Esse é um dos meus preferidos. Mas dói ler. Ah, se dói. No poema, Adélia Prado começa anunciando a excepcionalidade da dor de cabeça, que nada tem a ver com uma enxaqueca e na verdade é uma forma de dizer que ela raramente pensa na morte. Daí ela entra no assunto propriamente dito: como a orfandade se relaciona com a eternidade. Gosto principalmente do trecho em que ela diz que nasceu no lugar onde estão enterrados os pais “um pé de saudade roxa” e que “quem plantou foi o vento, a água da chuva”, para logo em seguida desconcertar o leitor com um verso simples: “quem vai matar é o sol”.

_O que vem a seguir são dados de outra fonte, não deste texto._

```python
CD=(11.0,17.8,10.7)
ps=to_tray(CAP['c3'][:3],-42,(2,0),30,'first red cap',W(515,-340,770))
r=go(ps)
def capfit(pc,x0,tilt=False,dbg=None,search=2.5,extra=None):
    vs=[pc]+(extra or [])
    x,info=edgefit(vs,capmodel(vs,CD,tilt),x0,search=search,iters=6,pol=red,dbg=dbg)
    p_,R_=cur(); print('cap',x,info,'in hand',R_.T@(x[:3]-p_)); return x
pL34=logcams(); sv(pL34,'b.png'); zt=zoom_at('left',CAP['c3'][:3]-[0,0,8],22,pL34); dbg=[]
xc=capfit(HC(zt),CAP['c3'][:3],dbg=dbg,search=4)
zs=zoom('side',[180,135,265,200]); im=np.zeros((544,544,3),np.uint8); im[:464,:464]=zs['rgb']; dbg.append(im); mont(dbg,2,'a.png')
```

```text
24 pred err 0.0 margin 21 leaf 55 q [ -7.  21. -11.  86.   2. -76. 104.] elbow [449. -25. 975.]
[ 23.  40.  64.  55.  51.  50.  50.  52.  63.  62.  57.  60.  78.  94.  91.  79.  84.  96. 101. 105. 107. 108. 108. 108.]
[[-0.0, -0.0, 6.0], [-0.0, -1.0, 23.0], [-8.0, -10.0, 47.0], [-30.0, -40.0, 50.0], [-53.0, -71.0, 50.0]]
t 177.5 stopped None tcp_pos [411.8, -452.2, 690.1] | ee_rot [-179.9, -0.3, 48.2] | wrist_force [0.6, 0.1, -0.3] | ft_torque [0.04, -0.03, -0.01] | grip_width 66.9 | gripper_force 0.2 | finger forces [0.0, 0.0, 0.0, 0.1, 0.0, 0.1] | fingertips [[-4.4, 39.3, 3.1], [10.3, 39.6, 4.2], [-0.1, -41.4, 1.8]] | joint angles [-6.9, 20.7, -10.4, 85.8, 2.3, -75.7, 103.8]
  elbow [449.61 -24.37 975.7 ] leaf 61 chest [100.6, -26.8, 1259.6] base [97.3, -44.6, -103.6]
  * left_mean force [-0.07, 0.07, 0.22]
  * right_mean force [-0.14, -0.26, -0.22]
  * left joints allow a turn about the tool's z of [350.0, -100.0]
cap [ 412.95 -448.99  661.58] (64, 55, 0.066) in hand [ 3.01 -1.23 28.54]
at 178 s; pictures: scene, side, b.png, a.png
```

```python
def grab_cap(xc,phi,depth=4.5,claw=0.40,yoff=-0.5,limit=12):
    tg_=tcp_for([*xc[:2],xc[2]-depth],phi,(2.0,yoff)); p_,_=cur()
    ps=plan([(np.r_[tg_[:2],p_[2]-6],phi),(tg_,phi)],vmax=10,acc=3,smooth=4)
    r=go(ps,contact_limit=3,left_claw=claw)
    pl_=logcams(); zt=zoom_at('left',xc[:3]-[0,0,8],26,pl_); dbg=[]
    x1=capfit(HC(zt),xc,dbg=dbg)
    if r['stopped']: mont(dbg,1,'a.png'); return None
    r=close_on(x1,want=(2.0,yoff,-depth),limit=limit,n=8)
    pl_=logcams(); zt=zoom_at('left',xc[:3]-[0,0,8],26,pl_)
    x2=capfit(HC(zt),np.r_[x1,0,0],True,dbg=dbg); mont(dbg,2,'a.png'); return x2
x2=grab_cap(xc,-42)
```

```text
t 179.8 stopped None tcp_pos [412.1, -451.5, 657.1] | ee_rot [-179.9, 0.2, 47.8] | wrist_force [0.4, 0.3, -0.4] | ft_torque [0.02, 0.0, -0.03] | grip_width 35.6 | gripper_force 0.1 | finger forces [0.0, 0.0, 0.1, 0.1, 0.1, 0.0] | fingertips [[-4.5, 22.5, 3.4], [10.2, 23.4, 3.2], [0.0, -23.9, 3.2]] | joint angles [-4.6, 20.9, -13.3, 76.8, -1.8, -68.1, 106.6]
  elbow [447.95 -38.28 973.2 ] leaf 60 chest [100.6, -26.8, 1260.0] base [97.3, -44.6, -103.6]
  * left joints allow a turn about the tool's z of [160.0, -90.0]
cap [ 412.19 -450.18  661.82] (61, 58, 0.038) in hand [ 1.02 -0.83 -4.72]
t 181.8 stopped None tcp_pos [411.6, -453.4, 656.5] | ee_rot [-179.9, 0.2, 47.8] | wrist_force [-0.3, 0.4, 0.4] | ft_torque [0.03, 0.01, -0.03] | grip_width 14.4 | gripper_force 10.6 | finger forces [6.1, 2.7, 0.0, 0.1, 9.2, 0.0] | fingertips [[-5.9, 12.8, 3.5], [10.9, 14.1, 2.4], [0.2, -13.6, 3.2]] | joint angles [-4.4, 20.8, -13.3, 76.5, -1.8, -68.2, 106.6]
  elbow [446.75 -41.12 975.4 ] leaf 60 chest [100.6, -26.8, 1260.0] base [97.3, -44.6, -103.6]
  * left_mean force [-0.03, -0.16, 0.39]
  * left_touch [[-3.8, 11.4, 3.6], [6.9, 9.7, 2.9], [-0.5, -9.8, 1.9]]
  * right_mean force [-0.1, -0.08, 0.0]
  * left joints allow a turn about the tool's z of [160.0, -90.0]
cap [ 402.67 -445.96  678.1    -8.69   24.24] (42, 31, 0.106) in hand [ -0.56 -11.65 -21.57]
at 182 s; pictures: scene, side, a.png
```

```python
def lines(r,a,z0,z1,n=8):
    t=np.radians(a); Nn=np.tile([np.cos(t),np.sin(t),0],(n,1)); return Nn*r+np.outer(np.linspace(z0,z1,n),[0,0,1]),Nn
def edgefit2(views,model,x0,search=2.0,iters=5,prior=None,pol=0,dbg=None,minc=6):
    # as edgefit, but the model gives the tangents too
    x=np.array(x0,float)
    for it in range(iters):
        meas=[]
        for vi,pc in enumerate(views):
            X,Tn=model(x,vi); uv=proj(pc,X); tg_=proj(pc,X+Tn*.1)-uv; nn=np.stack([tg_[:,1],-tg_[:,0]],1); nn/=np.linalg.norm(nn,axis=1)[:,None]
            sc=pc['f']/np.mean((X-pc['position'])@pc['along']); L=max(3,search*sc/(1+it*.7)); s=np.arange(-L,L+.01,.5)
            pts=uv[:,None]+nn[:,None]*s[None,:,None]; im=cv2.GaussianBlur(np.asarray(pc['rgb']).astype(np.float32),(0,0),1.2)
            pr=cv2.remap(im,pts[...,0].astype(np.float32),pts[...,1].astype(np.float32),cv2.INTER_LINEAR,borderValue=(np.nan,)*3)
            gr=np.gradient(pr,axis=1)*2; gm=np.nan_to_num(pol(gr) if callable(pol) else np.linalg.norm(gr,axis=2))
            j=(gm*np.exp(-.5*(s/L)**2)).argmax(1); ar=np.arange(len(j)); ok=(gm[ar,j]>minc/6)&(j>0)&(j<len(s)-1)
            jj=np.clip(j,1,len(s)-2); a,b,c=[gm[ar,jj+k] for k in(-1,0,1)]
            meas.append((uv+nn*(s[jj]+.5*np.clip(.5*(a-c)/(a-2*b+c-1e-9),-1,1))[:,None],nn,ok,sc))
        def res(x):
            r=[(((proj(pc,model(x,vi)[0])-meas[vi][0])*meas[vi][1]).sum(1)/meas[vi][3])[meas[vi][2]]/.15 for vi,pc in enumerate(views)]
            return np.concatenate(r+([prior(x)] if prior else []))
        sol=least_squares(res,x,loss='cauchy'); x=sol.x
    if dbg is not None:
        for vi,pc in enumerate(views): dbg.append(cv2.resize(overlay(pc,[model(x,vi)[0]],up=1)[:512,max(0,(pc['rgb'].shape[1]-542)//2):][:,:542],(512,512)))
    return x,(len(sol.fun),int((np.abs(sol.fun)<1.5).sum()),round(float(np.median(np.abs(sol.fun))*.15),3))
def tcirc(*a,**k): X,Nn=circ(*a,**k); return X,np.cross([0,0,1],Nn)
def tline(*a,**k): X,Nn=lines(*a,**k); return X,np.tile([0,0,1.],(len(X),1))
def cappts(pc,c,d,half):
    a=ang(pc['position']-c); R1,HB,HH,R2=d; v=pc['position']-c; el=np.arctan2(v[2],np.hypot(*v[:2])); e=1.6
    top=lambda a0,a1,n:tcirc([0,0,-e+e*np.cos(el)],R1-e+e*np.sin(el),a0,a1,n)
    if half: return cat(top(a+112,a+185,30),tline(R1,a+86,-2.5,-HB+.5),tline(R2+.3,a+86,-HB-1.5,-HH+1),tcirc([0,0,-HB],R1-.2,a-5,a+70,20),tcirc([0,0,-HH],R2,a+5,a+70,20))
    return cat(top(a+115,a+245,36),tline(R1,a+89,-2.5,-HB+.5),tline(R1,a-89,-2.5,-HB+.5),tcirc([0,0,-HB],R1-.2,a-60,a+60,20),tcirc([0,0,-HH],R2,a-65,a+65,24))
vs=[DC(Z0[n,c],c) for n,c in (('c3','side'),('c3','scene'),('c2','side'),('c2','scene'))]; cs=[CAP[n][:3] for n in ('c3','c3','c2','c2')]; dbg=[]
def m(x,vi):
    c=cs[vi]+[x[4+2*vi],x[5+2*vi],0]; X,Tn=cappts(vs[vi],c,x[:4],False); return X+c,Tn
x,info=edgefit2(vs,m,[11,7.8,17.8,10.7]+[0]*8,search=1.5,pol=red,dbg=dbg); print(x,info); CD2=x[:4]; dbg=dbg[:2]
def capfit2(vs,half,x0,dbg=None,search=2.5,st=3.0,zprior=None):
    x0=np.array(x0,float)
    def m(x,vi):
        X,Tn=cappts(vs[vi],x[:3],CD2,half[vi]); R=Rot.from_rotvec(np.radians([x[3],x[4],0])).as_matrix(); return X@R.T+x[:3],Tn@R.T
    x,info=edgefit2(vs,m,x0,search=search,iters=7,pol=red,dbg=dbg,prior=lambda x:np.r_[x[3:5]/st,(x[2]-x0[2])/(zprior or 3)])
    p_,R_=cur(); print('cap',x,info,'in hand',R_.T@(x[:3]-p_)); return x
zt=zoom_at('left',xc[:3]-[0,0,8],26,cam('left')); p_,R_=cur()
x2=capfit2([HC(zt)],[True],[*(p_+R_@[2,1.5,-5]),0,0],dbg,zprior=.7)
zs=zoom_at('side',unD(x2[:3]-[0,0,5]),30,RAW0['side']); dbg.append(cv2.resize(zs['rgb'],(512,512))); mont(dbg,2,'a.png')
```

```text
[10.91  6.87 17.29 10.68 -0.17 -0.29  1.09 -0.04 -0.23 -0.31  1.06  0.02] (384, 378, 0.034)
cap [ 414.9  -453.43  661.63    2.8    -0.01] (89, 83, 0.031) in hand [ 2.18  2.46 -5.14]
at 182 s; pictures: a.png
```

Na parte final do poema, vem um quê de culpa, imediatamente aplacada pela triste realidade da morte. “Pra quê, se pra chorar qualquer lugar me cabe?”, pergunta Adélia Prado, recorrendo depois ao que meu amigo João Filho descreveu muito bem: um gemido longo e sofrido que mal cabe em todos aqueles ôôôôs. O gemido é aplacado pela voz tenaz e dura dos pais porque, atenção!, “o zelo do espírito é sem meiguices” – algo que o verso final, cheio de... meiguice, contradiz.

Se você chegou até aqui, obrigado. Essa foi minha tentativa de despertar seu interesse pela obra de Adélia Prado. Agora voltemos ao carnaval.